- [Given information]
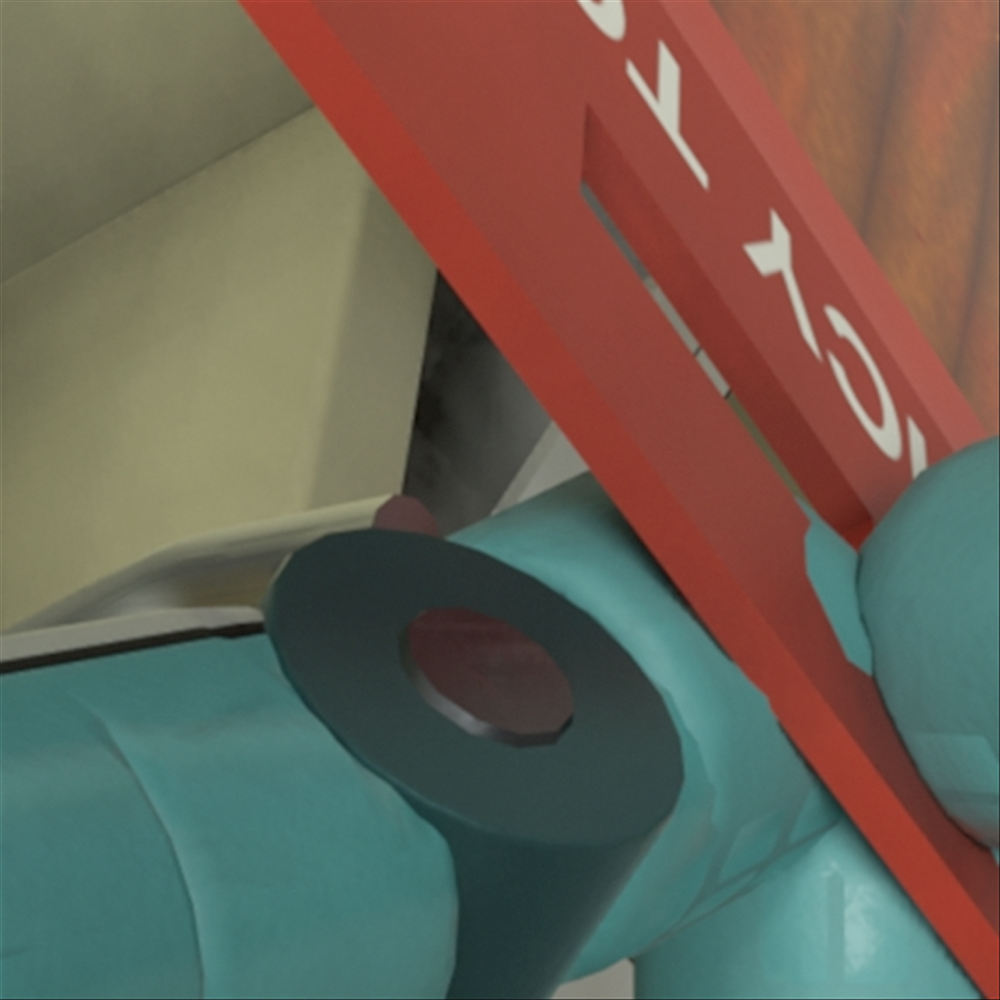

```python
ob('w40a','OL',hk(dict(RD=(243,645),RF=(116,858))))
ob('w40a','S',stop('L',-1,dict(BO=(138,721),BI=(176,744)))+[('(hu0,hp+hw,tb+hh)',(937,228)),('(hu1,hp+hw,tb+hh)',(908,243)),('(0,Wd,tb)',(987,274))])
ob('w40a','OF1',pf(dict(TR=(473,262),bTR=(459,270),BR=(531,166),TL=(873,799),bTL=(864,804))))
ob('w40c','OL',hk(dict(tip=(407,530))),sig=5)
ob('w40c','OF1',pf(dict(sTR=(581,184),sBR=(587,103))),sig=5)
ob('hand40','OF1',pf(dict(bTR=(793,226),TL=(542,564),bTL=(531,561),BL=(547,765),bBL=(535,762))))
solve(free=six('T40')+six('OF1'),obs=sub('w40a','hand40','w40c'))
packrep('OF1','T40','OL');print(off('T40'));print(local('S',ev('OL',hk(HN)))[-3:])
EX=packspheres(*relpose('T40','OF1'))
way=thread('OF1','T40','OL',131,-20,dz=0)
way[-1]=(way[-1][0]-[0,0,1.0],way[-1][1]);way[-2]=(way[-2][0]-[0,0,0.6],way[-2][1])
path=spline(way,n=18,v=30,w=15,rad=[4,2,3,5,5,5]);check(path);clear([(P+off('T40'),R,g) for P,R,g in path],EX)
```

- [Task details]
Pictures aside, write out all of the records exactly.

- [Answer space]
```python
ob('w40a','OL',hk(dict(RD=(243,645),RF=(116,858))))
ob('w40a','S',stop('L',-1,dict(BO=(138,721),BI=(176,744)))+[('(hu0,hp+hw,tb+hh)',(937,228)),('(hu1,hp+hw,tb+hh)',(908,243)),('(0,Wd,tb)',(987,274))])
ob('w40a','OF1',pf(dict(TR=(473,262),bTR=(459,270),BR=(531,166),TL=(873,799),bTL=(864,804))))
ob('w40c','OL',hk(dict(tip=(407,530))),sig=5)
ob('w40c','OF1',pf(dict(sTR=(581,184),sBR=(587,103))),sig=5)
ob('hand40','OF1',pf(dict(bTR=(793,226),TL=(542,564),bTL=(531,561),BL=(547,765),bBL=(535,762))))
solve(free=six('T40')+six('OF1'),obs=sub('w40a','hand40','w40c'))
packrep('OF1','T40','OL');print(off('T40'));print(local('S',ev('OL',hk(HN)))[-3:])
EX=packspheres(*relpose('T40','OF1'))
way=thread('OF1','T40','OL',131,-20,dz=0)
way[-1]=(way[-1][0]-[0,0,1.0],way[-1][1]);way[-2]=(way[-2][0]-[0,0,0.6],way[-2][1])
path=spline(way,n=18,v=30,w=15,rad=[4,2,3,5,5,5]);check(path);clear([(P+off('T40'),R,g) for P,R,g in path],EX)
```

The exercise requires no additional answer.